Have ukulele; will travel

Who indeed?

If nothing else, the massed ukes might make enough noise to see the ASBO crow off – and it beats nailing a dead crow to the school fence, which was the other suggestion raised at the community council. I’m fairly certain that would not go down well with the parents, even if the kids were fine with it…

* Apparently, merely moving out of the parish is not enough to get you excused from being the secretary of the community council once you are foolish enough to have become one. Indeed, I’m not sure whether dying is sufficient either, although it would tend to mitigate against the efficient running of the community council.**

** assuming you’re a rather more efficient secretary than me.


Choose your own Adventure

November 12, 2016

I had two thoughts as I contemplated the hard frost outside the window yesterday morning just as I was preparing to cycle down to the station to Glasgow: 1) now would have been an excellent time to have already put the ice tyres on the bike, and 2) on the whole, brand new brake pads work better when you’ve put them on your bike than when they’re still sitting in your bike bag. Added to that a third thought, as I set off, carefully, down the hill with the sun rising almost directly into my eyes: that I also need my bright dynamo lights during the winter days if I’ve a hope of being seen by drivers coming up behind me. If this winter is to go on as it has begun, then I may need to install the ice tyres on my current dynamo wheel rather than just swap my winter wheels back and forth, if I can figure out how to do that without tearing my hands to shreds on the spikes

Still, such considerations pale into insignificance when you’re on you way to Glasgow to hear from women who think nothing of cycling across America, or 500 miles around the north coast of Scotland in 36 hours or – in Kate Rawles’ case – cycling the length of South America on a bamboo bike she has built herself to raise awareness about conservation and biodiversity.

bamboo bike

As someone who prefers her peril mild, and her bike rides at the speed of chat, I can’t compete with either feat, but after we had finished a good morning session of bike-related plotting, my partner in crime and I did head out for an adventure of our own entitled “what happens if you attempt to follow the bike signs on part of the National Cycle Network when you have no idea where you are going?” We do it to raise awareness about the hard of navigating…

Exploring Glasgow

Now where??

We got there in the end.

Kelvingrove walkway


House Warming

November 10, 2016

You know you’re a gardener when you’re delighted if someone leaves a bag of poo (several bags actually) on your doorstep (oh all right, by the side of the garage). It helps if the poo in question is well matured horse manure, and is in fact a housewarming gift from a horsy friend rather than some sort of a rural warning off.
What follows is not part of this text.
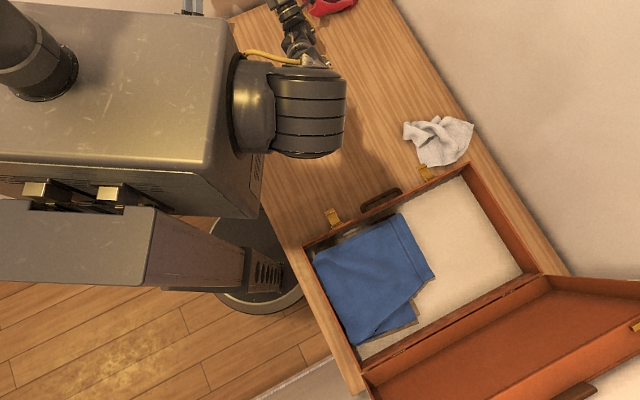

It’s all part of my grand plan for raised beds for vegetable gardening, which so far hasn’t got much further than choosing a potential site and asking around for ‘matters arising‘, as Buckingham Palace once delicately chose to describe it.

olive tree

The olive tree might appreciate a bit of warmth from somewhere …

Of course, given the speed with which I normally progress my plans, there is a danger that the poo in question will be very much more mature than it already is by the time I get around to using it. But then again, if this winter decides to go on as it has begun, we might actually be pleased to have a steaming heap of manure on the premises. After all, if you can heat your house from the energy released by composting woodchips, some sort of poo-source heat pump arrangement mightn’t be too far fetched an idea.